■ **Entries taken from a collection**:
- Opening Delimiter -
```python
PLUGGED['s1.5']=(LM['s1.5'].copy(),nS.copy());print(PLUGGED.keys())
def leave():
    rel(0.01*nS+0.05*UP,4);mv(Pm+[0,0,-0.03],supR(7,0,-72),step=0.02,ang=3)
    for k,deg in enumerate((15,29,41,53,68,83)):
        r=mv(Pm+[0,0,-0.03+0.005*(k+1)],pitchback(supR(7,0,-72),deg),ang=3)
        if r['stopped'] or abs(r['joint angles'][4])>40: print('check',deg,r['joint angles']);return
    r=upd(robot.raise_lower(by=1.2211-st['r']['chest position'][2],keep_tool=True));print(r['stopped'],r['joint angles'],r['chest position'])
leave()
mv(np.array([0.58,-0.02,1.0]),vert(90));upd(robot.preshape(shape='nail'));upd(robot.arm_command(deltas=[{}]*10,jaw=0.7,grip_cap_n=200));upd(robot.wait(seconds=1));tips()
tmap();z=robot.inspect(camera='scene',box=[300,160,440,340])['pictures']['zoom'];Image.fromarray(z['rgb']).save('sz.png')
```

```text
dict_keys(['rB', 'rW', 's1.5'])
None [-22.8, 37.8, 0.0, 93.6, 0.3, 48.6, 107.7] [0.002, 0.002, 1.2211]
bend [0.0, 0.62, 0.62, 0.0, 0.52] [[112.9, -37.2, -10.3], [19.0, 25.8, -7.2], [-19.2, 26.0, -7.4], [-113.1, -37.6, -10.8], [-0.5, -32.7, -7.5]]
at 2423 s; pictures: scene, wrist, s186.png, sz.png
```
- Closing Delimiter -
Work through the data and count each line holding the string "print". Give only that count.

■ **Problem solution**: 3